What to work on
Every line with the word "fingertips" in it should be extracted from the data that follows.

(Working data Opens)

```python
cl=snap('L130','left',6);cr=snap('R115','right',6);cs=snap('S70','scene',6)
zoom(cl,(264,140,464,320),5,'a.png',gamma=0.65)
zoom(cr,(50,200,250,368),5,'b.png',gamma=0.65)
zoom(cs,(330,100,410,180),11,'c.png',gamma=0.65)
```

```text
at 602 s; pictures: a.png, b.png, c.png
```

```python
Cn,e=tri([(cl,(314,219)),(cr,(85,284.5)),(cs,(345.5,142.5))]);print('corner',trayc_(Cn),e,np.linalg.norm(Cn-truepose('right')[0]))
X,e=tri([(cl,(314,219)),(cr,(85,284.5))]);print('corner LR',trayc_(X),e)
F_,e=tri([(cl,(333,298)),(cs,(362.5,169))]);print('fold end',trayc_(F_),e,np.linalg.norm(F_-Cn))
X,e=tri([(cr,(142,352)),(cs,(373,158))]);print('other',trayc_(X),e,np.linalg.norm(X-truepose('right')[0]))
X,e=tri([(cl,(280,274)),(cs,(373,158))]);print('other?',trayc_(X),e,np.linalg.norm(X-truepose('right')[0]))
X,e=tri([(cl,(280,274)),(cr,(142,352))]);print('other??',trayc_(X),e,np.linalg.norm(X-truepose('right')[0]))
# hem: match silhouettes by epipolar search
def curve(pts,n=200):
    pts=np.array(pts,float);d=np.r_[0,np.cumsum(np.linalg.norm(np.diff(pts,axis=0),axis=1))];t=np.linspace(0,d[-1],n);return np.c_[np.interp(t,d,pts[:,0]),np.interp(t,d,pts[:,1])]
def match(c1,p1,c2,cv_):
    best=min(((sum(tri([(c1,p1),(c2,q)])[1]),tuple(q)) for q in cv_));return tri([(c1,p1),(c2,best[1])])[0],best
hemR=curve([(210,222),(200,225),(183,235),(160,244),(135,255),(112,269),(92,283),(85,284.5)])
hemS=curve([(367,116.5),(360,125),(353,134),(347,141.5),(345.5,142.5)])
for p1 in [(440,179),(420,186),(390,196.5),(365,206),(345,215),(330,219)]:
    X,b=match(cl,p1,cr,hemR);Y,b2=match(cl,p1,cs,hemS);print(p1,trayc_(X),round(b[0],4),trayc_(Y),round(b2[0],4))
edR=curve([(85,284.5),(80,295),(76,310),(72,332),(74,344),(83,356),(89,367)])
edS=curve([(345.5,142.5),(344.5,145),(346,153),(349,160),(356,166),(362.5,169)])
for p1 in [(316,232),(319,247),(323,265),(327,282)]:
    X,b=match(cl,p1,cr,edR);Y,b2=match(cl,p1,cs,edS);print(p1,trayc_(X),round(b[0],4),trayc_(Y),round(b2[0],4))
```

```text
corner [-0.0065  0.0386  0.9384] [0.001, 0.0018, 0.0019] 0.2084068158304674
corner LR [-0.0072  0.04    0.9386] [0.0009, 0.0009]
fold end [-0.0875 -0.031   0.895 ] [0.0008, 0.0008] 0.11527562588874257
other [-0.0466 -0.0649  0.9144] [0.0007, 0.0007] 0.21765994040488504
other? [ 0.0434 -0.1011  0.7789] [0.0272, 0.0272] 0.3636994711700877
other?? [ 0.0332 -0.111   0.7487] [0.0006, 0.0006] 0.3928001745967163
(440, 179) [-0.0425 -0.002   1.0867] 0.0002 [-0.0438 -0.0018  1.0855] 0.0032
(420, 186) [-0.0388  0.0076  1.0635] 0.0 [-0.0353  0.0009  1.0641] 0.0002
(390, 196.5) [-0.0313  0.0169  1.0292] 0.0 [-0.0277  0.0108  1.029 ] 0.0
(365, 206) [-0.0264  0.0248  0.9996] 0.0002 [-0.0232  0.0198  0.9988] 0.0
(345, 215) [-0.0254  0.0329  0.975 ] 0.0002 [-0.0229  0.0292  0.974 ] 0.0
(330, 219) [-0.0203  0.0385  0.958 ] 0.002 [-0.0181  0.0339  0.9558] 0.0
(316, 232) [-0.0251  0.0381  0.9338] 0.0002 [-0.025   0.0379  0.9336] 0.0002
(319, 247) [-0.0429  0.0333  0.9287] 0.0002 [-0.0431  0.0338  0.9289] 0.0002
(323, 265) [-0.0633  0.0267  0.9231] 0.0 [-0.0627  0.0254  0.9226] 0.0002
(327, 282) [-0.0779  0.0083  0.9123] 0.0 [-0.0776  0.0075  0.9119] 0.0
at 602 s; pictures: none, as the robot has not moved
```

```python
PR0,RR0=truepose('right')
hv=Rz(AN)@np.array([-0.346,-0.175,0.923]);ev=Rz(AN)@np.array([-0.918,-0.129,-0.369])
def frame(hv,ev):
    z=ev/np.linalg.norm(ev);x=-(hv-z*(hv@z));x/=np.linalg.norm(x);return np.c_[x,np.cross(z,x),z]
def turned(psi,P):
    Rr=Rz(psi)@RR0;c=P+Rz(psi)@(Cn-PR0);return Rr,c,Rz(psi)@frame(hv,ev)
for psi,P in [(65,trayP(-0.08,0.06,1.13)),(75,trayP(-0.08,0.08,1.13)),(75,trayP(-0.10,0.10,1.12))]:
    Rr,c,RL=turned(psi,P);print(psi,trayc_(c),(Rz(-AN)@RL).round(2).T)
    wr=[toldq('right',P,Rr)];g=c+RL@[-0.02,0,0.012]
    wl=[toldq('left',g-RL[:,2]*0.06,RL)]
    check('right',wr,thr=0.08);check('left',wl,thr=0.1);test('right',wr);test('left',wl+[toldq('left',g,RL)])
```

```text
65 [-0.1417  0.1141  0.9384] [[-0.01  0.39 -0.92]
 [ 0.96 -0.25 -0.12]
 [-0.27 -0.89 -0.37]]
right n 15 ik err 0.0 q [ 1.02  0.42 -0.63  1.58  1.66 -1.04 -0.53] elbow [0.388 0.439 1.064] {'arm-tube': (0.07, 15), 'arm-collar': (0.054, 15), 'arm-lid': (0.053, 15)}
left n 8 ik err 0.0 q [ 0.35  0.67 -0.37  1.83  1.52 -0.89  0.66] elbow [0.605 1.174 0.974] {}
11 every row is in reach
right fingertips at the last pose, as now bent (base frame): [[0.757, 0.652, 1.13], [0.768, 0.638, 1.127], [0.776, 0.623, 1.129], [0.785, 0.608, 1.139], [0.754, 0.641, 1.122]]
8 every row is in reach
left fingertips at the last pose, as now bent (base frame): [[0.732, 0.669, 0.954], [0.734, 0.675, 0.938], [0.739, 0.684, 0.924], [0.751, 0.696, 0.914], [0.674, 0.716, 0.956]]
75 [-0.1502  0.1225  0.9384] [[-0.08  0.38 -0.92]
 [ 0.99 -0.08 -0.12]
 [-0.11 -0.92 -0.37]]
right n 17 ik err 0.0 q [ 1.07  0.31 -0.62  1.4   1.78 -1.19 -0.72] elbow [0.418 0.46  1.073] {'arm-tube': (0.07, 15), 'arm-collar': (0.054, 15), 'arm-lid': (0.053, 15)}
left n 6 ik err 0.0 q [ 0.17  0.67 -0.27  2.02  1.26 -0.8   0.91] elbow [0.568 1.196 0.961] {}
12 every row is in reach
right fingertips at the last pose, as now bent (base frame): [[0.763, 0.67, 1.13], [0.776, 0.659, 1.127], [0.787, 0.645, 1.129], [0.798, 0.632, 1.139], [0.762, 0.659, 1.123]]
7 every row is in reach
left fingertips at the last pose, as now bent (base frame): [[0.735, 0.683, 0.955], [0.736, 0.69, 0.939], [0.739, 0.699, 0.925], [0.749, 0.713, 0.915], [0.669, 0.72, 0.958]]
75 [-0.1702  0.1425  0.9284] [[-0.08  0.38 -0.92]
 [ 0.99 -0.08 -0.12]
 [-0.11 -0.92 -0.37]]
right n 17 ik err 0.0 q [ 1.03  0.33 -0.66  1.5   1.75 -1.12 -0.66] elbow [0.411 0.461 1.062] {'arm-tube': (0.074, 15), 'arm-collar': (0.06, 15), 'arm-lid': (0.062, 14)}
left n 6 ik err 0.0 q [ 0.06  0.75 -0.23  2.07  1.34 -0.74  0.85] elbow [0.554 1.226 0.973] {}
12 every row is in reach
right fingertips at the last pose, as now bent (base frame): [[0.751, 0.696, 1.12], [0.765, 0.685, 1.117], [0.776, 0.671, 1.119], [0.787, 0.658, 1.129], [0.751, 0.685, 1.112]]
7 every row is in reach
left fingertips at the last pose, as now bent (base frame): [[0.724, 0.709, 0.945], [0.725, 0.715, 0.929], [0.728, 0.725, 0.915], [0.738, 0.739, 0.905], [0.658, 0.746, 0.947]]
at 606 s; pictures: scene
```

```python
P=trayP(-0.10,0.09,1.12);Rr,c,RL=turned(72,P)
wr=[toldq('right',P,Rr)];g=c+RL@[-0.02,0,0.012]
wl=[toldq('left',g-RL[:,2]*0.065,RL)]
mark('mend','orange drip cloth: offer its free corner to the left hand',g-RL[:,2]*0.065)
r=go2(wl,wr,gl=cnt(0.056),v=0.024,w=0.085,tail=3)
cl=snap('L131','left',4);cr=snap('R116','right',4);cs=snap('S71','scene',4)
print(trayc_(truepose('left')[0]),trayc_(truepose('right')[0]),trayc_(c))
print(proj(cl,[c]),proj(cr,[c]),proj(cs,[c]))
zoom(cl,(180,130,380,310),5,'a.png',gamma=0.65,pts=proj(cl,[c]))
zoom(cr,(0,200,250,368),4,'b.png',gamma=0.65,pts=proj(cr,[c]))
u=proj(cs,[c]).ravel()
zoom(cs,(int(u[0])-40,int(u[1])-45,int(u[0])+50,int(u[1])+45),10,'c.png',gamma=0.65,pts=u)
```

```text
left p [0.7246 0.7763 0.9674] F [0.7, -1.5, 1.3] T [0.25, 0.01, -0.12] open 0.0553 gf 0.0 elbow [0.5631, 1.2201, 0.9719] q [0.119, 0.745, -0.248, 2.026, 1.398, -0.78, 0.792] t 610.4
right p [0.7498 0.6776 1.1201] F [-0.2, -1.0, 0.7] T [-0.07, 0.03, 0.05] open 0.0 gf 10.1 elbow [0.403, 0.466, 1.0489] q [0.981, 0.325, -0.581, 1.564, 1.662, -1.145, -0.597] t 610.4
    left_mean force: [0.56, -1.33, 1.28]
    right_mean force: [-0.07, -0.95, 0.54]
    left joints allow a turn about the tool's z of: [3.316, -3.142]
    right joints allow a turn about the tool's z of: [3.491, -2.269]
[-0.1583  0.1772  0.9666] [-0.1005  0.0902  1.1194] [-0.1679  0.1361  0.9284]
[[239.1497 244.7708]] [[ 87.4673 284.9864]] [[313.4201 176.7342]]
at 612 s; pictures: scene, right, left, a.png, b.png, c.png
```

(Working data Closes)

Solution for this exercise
right fingertips at the last pose, as now bent (base frame): [[0.757, 0.652, 1.13], [0.768, 0.638, 1.127], [0.776, 0.623, 1.129], [0.785, 0.608, 1.139], [0.754, 0.641, 1.122]]
left fingertips at the last pose, as now bent (base frame): [[0.732, 0.669, 0.954], [0.734, 0.675, 0.938], [0.739, 0.684, 0.924], [0.751, 0.696, 0.914], [0.674, 0.716, 0.956]]
right fingertips at the last pose, as now bent (base frame): [[0.763, 0.67, 1.13], [0.776, 0.659, 1.127], [0.787, 0.645, 1.129], [0.798, 0.632, 1.139], [0.762, 0.659, 1.123]]
left fingertips at the last pose, as now bent (base frame): [[0.735, 0.683, 0.955], [0.736, 0.69, 0.939], [0.739, 0.699, 0.925], [0.749, 0.713, 0.915], [0.669, 0.72, 0.958]]
right fingertips at the last pose, as now bent (base frame): [[0.751, 0.696, 1.12], [0.765, 0.685, 1.117], [0.776, 0.671, 1.119], [0.787, 0.658, 1.129], [0.751, 0.685, 1.112]]
left fingertips at the last pose, as now bent (base frame): [[0.724, 0.709, 0.945], [0.725, 0.715, 0.929], [0.728, 0.725, 0.915], [0.738, 0.739, 0.905], [0.658, 0.746, 0.947]]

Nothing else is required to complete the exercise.